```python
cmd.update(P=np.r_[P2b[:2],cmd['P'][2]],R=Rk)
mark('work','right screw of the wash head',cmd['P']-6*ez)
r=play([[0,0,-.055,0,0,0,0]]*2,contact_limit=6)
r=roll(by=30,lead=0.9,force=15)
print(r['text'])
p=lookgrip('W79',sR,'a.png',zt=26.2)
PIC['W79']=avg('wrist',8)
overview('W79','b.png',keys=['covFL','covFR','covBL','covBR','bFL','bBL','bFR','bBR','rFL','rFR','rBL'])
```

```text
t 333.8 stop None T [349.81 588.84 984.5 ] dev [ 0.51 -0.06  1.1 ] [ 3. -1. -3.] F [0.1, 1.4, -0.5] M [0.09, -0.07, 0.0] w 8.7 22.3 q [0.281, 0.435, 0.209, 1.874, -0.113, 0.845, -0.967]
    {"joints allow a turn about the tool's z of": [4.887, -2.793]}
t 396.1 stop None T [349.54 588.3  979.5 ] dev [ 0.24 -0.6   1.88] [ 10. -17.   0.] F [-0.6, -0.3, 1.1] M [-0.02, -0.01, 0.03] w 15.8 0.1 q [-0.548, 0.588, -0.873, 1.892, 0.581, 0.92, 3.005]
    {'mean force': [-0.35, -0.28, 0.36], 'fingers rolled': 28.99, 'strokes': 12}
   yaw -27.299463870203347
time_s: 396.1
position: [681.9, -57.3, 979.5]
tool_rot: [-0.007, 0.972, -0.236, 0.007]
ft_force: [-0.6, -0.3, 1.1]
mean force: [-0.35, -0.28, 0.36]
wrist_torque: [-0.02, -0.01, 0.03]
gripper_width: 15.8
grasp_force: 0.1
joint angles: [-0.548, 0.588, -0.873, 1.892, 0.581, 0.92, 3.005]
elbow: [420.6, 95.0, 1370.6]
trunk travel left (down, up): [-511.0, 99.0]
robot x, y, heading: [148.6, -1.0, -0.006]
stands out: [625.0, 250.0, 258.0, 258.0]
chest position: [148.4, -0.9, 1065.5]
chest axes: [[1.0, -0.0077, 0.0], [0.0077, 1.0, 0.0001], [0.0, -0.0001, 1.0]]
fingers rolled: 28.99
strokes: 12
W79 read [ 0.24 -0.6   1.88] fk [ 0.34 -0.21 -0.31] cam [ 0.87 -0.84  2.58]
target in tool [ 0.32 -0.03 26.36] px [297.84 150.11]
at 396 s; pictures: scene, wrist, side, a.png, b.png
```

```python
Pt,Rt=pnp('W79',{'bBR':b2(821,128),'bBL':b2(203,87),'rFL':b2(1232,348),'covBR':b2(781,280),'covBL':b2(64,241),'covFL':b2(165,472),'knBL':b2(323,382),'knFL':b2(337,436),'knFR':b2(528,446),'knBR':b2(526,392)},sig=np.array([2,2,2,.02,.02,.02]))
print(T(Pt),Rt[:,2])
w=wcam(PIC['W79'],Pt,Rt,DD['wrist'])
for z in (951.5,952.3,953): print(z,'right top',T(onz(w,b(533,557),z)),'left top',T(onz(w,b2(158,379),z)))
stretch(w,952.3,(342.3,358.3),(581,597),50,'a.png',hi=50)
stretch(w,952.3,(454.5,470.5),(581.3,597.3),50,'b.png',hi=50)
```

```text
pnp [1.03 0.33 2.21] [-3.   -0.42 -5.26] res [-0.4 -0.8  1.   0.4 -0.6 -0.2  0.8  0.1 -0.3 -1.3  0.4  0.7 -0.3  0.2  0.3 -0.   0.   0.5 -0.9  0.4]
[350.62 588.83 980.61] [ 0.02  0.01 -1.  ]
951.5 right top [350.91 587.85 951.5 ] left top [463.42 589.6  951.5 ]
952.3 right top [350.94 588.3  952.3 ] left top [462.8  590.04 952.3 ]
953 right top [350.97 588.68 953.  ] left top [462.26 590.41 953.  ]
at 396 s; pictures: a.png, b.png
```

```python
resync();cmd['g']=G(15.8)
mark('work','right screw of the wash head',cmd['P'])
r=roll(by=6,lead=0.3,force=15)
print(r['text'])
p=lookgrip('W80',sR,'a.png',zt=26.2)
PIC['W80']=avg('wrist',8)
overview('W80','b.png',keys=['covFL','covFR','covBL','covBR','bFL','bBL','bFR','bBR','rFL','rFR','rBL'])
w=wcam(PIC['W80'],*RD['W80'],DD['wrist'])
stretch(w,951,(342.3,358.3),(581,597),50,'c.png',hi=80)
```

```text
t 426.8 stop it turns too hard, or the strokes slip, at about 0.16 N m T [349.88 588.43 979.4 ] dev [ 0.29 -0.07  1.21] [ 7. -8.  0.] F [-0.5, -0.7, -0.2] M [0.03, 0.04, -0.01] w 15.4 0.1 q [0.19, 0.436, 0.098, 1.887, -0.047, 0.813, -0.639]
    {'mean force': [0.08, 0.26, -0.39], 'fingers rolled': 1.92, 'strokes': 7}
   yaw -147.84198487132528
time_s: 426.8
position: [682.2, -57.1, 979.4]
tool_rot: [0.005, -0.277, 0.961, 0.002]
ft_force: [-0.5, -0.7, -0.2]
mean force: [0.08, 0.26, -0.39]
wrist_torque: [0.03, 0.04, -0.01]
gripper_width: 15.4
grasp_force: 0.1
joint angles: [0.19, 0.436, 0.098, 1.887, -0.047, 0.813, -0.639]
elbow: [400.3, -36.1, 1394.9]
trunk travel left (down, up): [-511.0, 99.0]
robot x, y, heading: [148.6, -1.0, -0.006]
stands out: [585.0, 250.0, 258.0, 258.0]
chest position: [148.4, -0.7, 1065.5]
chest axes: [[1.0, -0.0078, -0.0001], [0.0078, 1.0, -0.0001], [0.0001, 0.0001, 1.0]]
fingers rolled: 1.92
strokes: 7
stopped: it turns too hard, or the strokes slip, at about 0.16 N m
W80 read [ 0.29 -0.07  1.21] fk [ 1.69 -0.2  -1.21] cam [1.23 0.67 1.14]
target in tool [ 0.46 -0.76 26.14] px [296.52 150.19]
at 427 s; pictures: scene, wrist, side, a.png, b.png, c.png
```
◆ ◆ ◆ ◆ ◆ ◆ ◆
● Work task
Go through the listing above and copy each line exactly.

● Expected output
```python
cmd.update(P=np.r_[P2b[:2],cmd['P'][2]],R=Rk)
mark('work','right screw of the wash head',cmd['P']-6*ez)
r=play([[0,0,-.055,0,0,0,0]]*2,contact_limit=6)
r=roll(by=30,lead=0.9,force=15)
print(r['text'])
p=lookgrip('W79',sR,'a.png',zt=26.2)
PIC['W79']=avg('wrist',8)
overview('W79','b.png',keys=['covFL','covFR','covBL','covBR','bFL','bBL','bFR','bBR','rFL','rFR','rBL'])
```

```text
t 333.8 stop None T [349.81 588.84 984.5 ] dev [ 0.51 -0.06  1.1 ] [ 3. -1. -3.] F [0.1, 1.4, -0.5] M [0.09, -0.07, 0.0] w 8.7 22.3 q [0.281, 0.435, 0.209, 1.874, -0.113, 0.845, -0.967]
    {"joints allow a turn about the tool's z of": [4.887, -2.793]}
t 396.1 stop None T [349.54 588.3  979.5 ] dev [ 0.24 -0.6   1.88] [ 10. -17.   0.] F [-0.6, -0.3, 1.1] M [-0.02, -0.01, 0.03] w 15.8 0.1 q [-0.548, 0.588, -0.873, 1.892, 0.581, 0.92, 3.005]
    {'mean force': [-0.35, -0.28, 0.36], 'fingers rolled': 28.99, 'strokes': 12}
   yaw -27.299463870203347
time_s: 396.1
position: [681.9, -57.3, 979.5]
tool_rot: [-0.007, 0.972, -0.236, 0.007]
ft_force: [-0.6, -0.3, 1.1]
mean force: [-0.35, -0.28, 0.36]
wrist_torque: [-0.02, -0.01, 0.03]
gripper_width: 15.8
grasp_force: 0.1
joint angles: [-0.548, 0.588, -0.873, 1.892, 0.581, 0.92, 3.005]
elbow: [420.6, 95.0, 1370.6]
trunk travel left (down, up): [-511.0, 99.0]
robot x, y, heading: [148.6, -1.0, -0.006]
stands out: [625.0, 250.0, 258.0, 258.0]
chest position: [148.4, -0.9, 1065.5]
chest axes: [[1.0, -0.0077, 0.0], [0.0077, 1.0, 0.0001], [0.0, -0.0001, 1.0]]
fingers rolled: 28.99
strokes: 12
W79 read [ 0.24 -0.6   1.88] fk [ 0.34 -0.21 -0.31] cam [ 0.87 -0.84  2.58]
target in tool [ 0.32 -0.03 26.36] px [297.84 150.11]
at 396 s; pictures: scene, wrist, side, a.png, b.png
```

```python
Pt,Rt=pnp('W79',{'bBR':b2(821,128),'bBL':b2(203,87),'rFL':b2(1232,348),'covBR':b2(781,280),'covBL':b2(64,241),'covFL':b2(165,472),'knBL':b2(323,382),'knFL':b2(337,436),'knFR':b2(528,446),'knBR':b2(526,392)},sig=np.array([2,2,2,.02,.02,.02]))
print(T(Pt),Rt[:,2])
w=wcam(PIC['W79'],Pt,Rt,DD['wrist'])
for z in (951.5,952.3,953): print(z,'right top',T(onz(w,b(533,557),z)),'left top',T(onz(w,b2(158,379),z)))
stretch(w,952.3,(342.3,358.3),(581,597),50,'a.png',hi=50)
stretch(w,952.3,(454.5,470.5),(581.3,597.3),50,'b.png',hi=50)
```

```text
pnp [1.03 0.33 2.21] [-3.   -0.42 -5.26] res [-0.4 -0.8  1.   0.4 -0.6 -0.2  0.8  0.1 -0.3 -1.3  0.4  0.7 -0.3  0.2  0.3 -0.   0.   0.5 -0.9  0.4]
[350.62 588.83 980.61] [ 0.02  0.01 -1.  ]
951.5 right top [350.91 587.85 951.5 ] left top [463.42 589.6  951.5 ]
952.3 right top [350.94 588.3  952.3 ] left top [462.8  590.04 952.3 ]
953 right top [350.97 588.68 953.  ] left top [462.26 590.41 953.  ]
at 396 s; pictures: a.png, b.png
```

```python
resync();cmd['g']=G(15.8)
mark('work','right screw of the wash head',cmd['P'])
r=roll(by=6,lead=0.3,force=15)
print(r['text'])
p=lookgrip('W80',sR,'a.png',zt=26.2)
PIC['W80']=avg('wrist',8)
overview('W80','b.png',keys=['covFL','covFR','covBL','covBR','bFL','bBL','bFR','bBR','rFL','rFR','rBL'])
w=wcam(PIC['W80'],*RD['W80'],DD['wrist'])
stretch(w,951,(342.3,358.3),(581,597),50,'c.png',hi=80)
```

```text
t 426.8 stop it turns too hard, or the strokes slip, at about 0.16 N m T [349.88 588.43 979.4 ] dev [ 0.29 -0.07  1.21] [ 7. -8.  0.] F [-0.5, -0.7, -0.2] M [0.03, 0.04, -0.01] w 15.4 0.1 q [0.19, 0.436, 0.098, 1.887, -0.047, 0.813, -0.639]
    {'mean force': [0.08, 0.26, -0.39], 'fingers rolled': 1.92, 'strokes': 7}
   yaw -147.84198487132528
time_s: 426.8
position: [682.2, -57.1, 979.4]
tool_rot: [0.005, -0.277, 0.961, 0.002]
ft_force: [-0.5, -0.7, -0.2]
mean force: [0.08, 0.26, -0.39]
wrist_torque: [0.03, 0.04, -0.01]
gripper_width: 15.4
grasp_force: 0.1
joint angles: [0.19, 0.436, 0.098, 1.887, -0.047, 0.813, -0.639]
elbow: [400.3, -36.1, 1394.9]
trunk travel left (down, up): [-511.0, 99.0]
robot x, y, heading: [148.6, -1.0, -0.006]
stands out: [585.0, 250.0, 258.0, 258.0]
chest position: [148.4, -0.7, 1065.5]
chest axes: [[1.0, -0.0078, -0.0001], [0.0078, 1.0, -0.0001], [0.0001, 0.0001, 1.0]]
fingers rolled: 1.92
strokes: 7
stopped: it turns too hard, or the strokes slip, at about 0.16 N m
W80 read [ 0.29 -0.07  1.21] fk [ 1.69 -0.2  -1.21] cam [1.23 0.67 1.14]
target in tool [ 0.46 -0.76 26.14] px [296.52 150.19]
at 427 s; pictures: scene, wrist, side, a.png, b.png, c.png
```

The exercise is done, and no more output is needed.